There is desperation in the voices of the people selling things. They tell you their stories and you don't know whether to believe it or not, it sounds so fantastic. "I make 33 dollars a month. My family lives 50 miles away but I don't have time to see them. I work 15 hours a day everyday". You want to help them, help them all, but can't. You can help a few or you can just ignore it completely because to admit the enormity of the problem would bring to the foreground, the glaring unfairness of it all. Why do I have money and they don't? Am I a better person, more deserving, more talented, did I work harder, am I smarter? Hardly. It just comes down to the simple fact that life isn't fair. And yet, within those parameters, you see that some of the people here are very happy, gracious, graceful, and productive, making choices that allow them to live their lives fully and happily within their society. As tourists we walk among these people, getting glimpses of how they live and what they do. It's amazing because it's different and it's the same.
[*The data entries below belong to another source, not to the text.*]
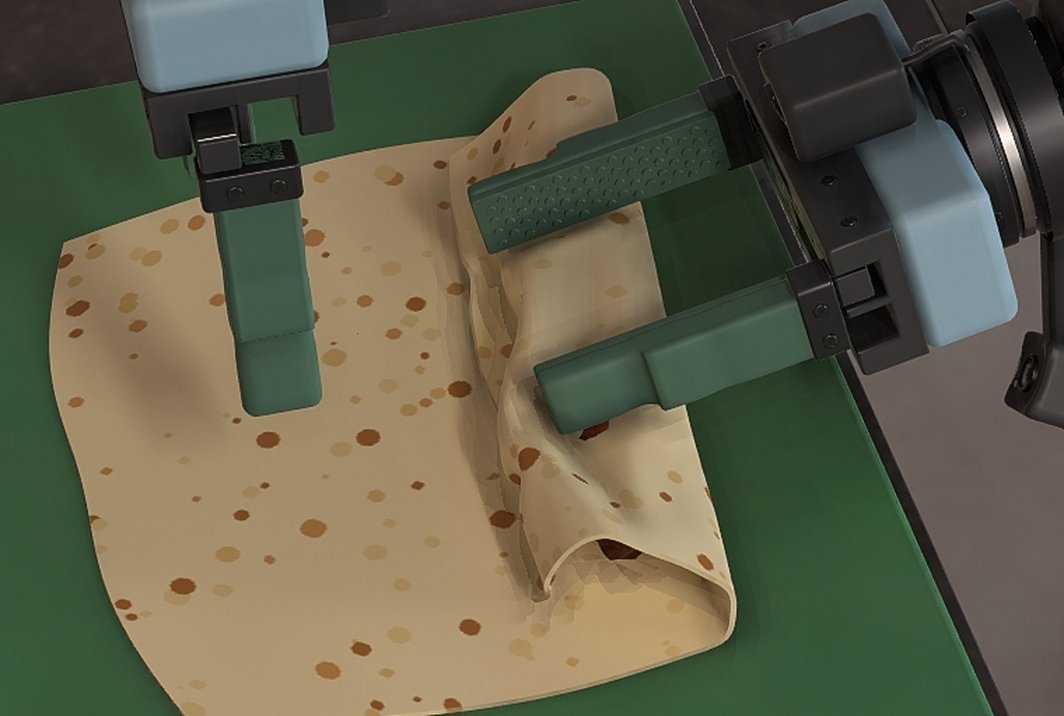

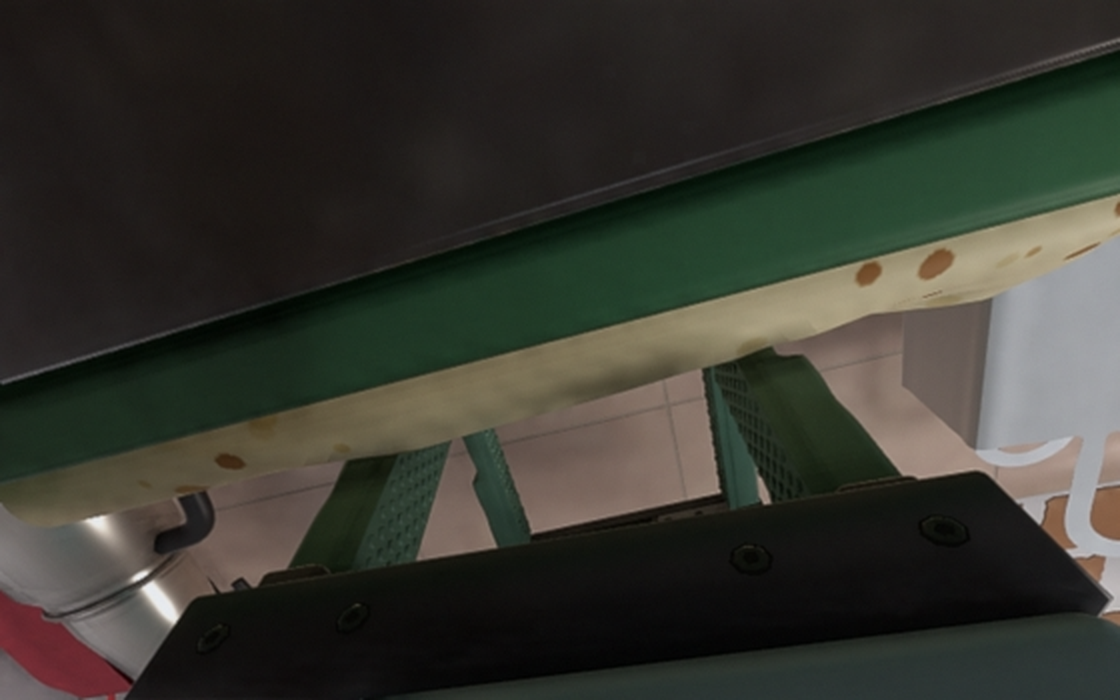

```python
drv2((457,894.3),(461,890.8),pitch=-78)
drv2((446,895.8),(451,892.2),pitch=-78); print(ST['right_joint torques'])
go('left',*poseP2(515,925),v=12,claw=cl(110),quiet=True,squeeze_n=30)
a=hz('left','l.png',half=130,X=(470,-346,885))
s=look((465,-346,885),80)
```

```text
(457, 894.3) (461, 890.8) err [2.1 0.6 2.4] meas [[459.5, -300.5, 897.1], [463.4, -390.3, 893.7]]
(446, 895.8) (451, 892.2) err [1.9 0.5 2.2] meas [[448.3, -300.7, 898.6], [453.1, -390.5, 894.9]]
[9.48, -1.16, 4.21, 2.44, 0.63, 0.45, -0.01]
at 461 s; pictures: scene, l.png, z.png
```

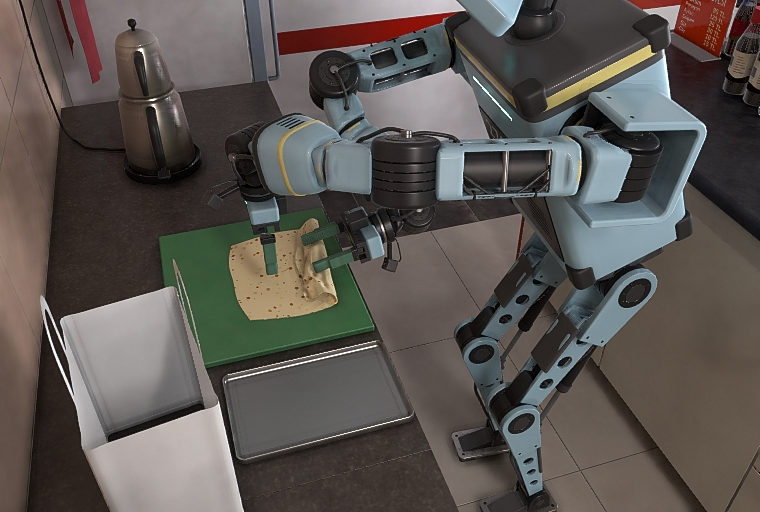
Different clothes, different food, different ways of doing the same things that we do, but with the same feelings that we have, the same reactions to situations that I would have. I delight to see myself, to recognize a piece of me in them. A blind beggars reacts to a coin dropping in his bowl. He smiles then frantically searches with his hand for the coin that hit the bowl and popped out. He could hear that it popped out from the way it sounded. He drums with one hand for a few seconds while he searches for the coin with the other hand. The drum sounds still talking, still making sense and calling to me. He finds the coin after a few seconds feels it's size, knows it's a 5 rupee coin, seems satisfied and drops it in the metal bowl and continues playing with 2 hands. Yes I can understand him. That's what I would do too. That but for luck, but for karma, but for a roll of the dice is me and I feel happy and sad when I recognize myself in him and in the other people of this wonderful terrible city.

2 comments:

  1. Thank you for this vivid description of poverty in Kathmandu. Great writing. I could see it all from your unfolding, and feel your engagement.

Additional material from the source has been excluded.